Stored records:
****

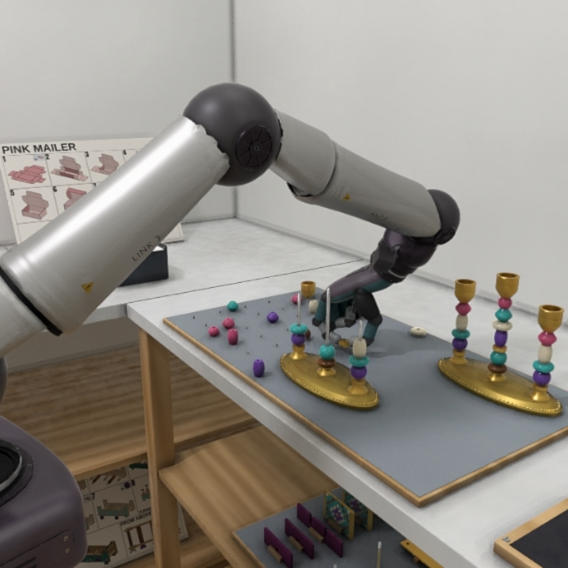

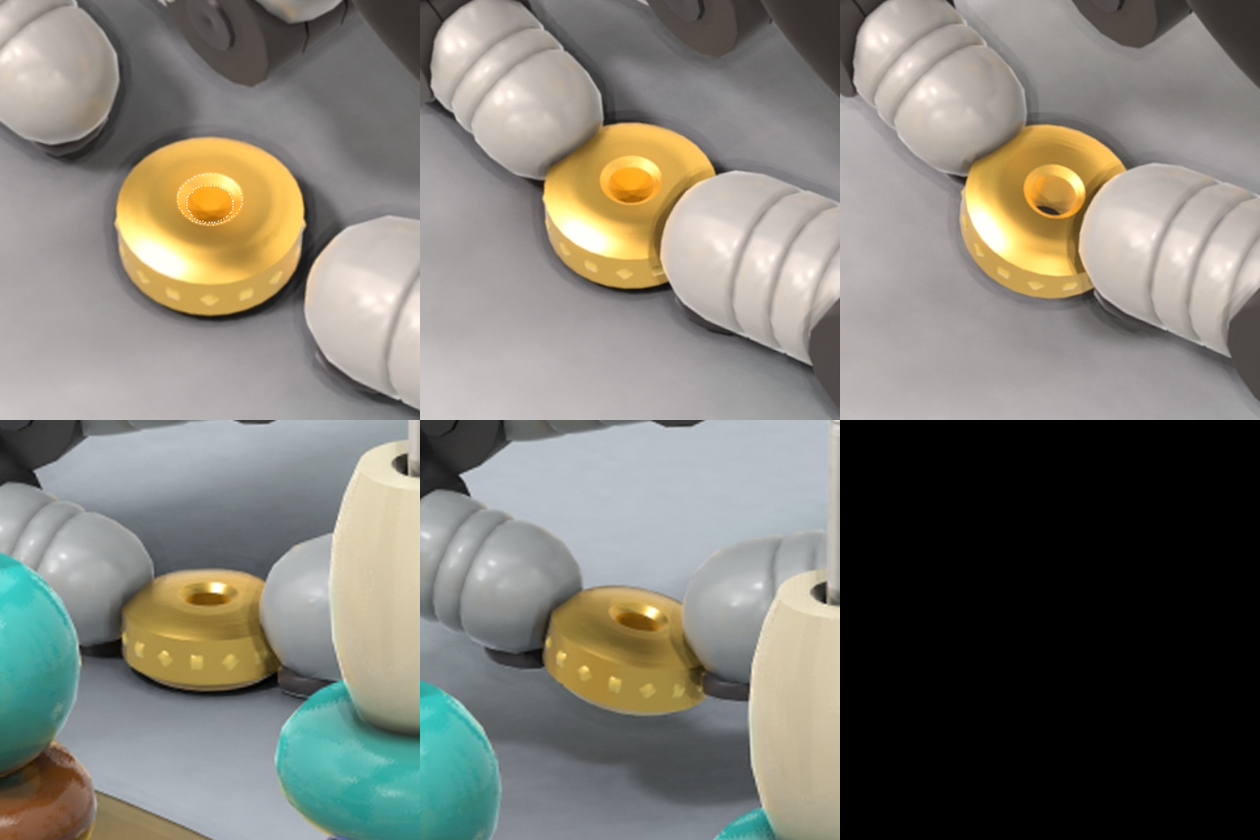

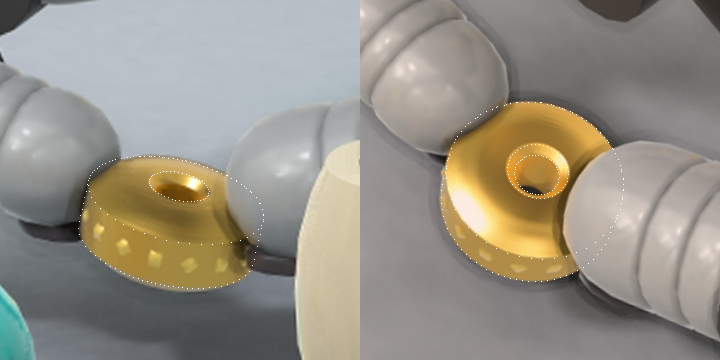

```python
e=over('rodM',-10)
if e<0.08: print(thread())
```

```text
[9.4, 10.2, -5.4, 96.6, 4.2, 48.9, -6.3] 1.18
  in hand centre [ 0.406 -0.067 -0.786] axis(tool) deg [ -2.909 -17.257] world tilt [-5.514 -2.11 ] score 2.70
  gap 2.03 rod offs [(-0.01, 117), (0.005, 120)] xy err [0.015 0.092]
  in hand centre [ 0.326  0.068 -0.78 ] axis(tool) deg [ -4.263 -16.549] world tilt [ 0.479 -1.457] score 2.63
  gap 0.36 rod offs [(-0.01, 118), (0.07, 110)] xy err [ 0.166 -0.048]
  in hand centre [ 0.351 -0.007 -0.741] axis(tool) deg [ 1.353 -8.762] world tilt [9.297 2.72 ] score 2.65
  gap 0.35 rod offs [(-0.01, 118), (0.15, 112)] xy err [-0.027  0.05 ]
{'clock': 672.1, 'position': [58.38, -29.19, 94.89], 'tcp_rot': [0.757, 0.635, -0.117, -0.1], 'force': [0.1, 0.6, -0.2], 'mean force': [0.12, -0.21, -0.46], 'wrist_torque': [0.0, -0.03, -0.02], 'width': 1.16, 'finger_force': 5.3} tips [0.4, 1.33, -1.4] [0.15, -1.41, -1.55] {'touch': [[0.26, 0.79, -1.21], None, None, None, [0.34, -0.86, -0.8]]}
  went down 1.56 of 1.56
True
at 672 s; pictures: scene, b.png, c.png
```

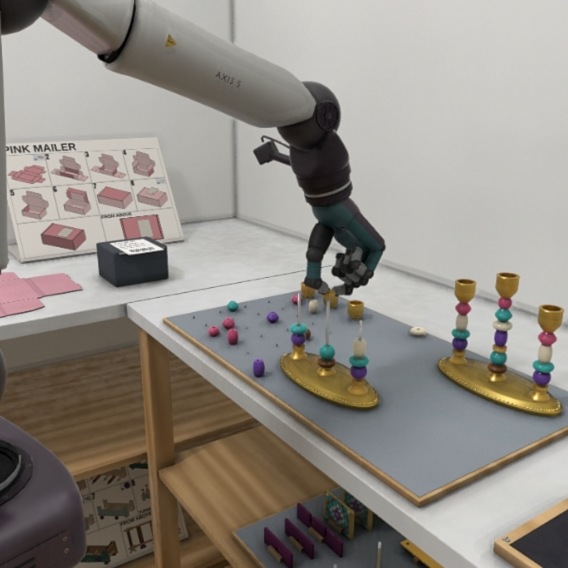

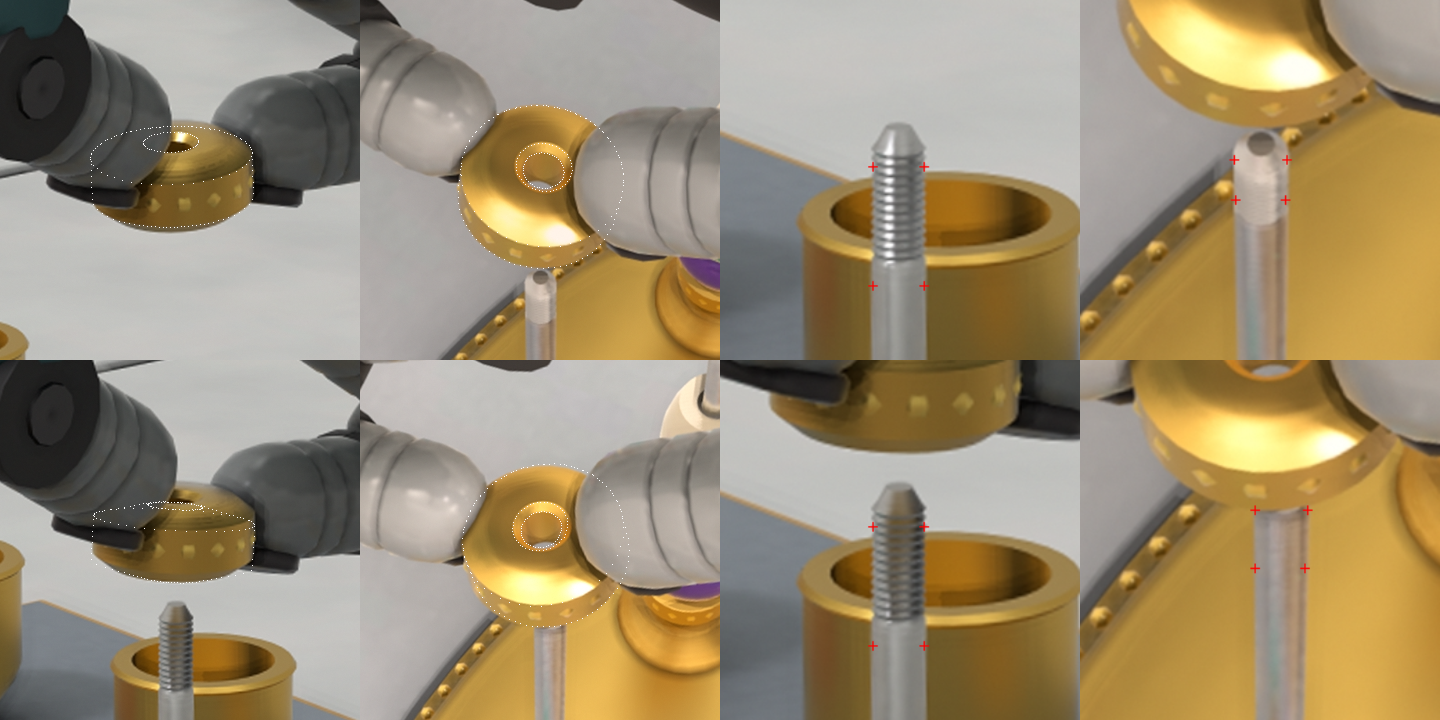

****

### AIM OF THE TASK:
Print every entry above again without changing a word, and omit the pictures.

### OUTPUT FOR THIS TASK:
```python
e=over('rodM',-10)
if e<0.08: print(thread())
```

```text
[9.4, 10.2, -5.4, 96.6, 4.2, 48.9, -6.3] 1.18
  in hand centre [ 0.406 -0.067 -0.786] axis(tool) deg [ -2.909 -17.257] world tilt [-5.514 -2.11 ] score 2.70
  gap 2.03 rod offs [(-0.01, 117), (0.005, 120)] xy err [0.015 0.092]
  in hand centre [ 0.326  0.068 -0.78 ] axis(tool) deg [ -4.263 -16.549] world tilt [ 0.479 -1.457] score 2.63
  gap 0.36 rod offs [(-0.01, 118), (0.07, 110)] xy err [ 0.166 -0.048]
  in hand centre [ 0.351 -0.007 -0.741] axis(tool) deg [ 1.353 -8.762] world tilt [9.297 2.72 ] score 2.65
  gap 0.35 rod offs [(-0.01, 118), (0.15, 112)] xy err [-0.027  0.05 ]
{'clock': 672.1, 'position': [58.38, -29.19, 94.89], 'tcp_rot': [0.757, 0.635, -0.117, -0.1], 'force': [0.1, 0.6, -0.2], 'mean force': [0.12, -0.21, -0.46], 'wrist_torque': [0.0, -0.03, -0.02], 'width': 1.16, 'finger_force': 5.3} tips [0.4, 1.33, -1.4] [0.15, -1.41, -1.55] {'touch': [[0.26, 0.79, -1.21], None, None, None, [0.34, -0.86, -0.8]]}
  went down 1.56 of 1.56
True
at 672 s; pictures: scene, b.png, c.png
```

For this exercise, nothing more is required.